Le gouvernement Carney a annoncé, lundi, son intention de créer un fonds souverain pour le Canada. Le premier ministre Mark Carney et le ministre Champagne ont chacun fait une annonce simultanée à Ottawa et Montréal, respectivement.
À Montréal, M. Champagne prévoit que les projets d’investissements à venir au Canada seront nombreux et le fonds souverain viendrait ajouter «un outil supplémentaire» pour mobiliser les capitaux nécessaires.
«On ne veut pas dédoubler ce qui existe, précise le ministre au cours d’une conférence organisée dans une salle de HEC Montréal. Comme je vous dis, on veut être partenaire avec d’autres qui font déjà une partie de ça.»
Le Fonds pour un Canada fort investira dans de grands projets canadiens dans des secteurs tels que l’énergie, les infrastructures, l’exploitation minière, l’agriculture et la technologie.
Ottawa fournira au départ un financement de 25 milliards $ sur trois ans pour investir aux côtés d’investisseurs privés. Les épargnants canadiens pourraient éventuellement cotiser à ce fonds.
Le fonds pourrait-il donner lieu à un crédit d’impôt sur l’investissement, comme les fonds de travailleurs? Est-ce que les cotisations seront plafonnées? Est-ce que les fonds devront être détenus un nombre minimal d’années?
Questionné par les journalistes, M. Champagne n’est pas entré dans les détails des modalités du fonds. Il souligneque des consultations doivent encore avoir lieu pour définir les paramètres du fonds.

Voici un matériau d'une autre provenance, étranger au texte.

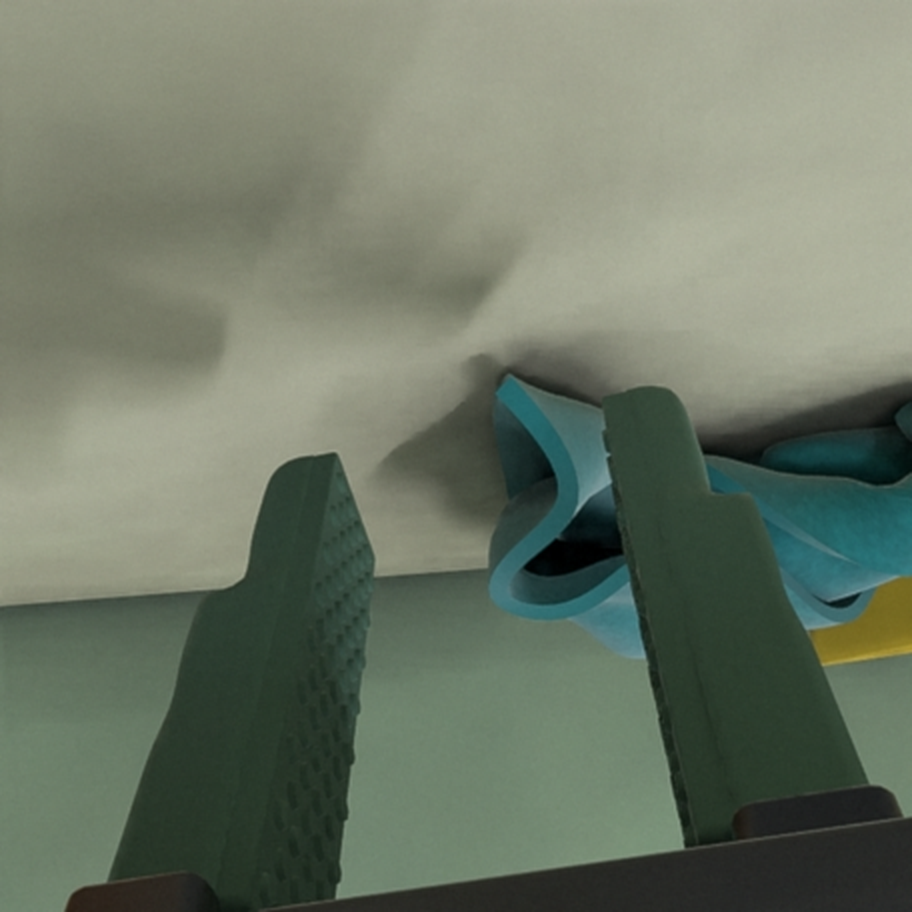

Présente à l’annonce, la PDG du fonds de solidarité FTQ, Janie Béïque, accueille favorablement le projet. En mêlée de presse, elle souligne que les besoins en capitaux pour les grands projets d’investissements étaient considérables au Canada.
«Le plus d’argent possible qu’on est capable de fédérer pour ces projets-là, le mieux on va être, réagit-elle. Il y a une urgence à les mettre en place, ces projets-là.»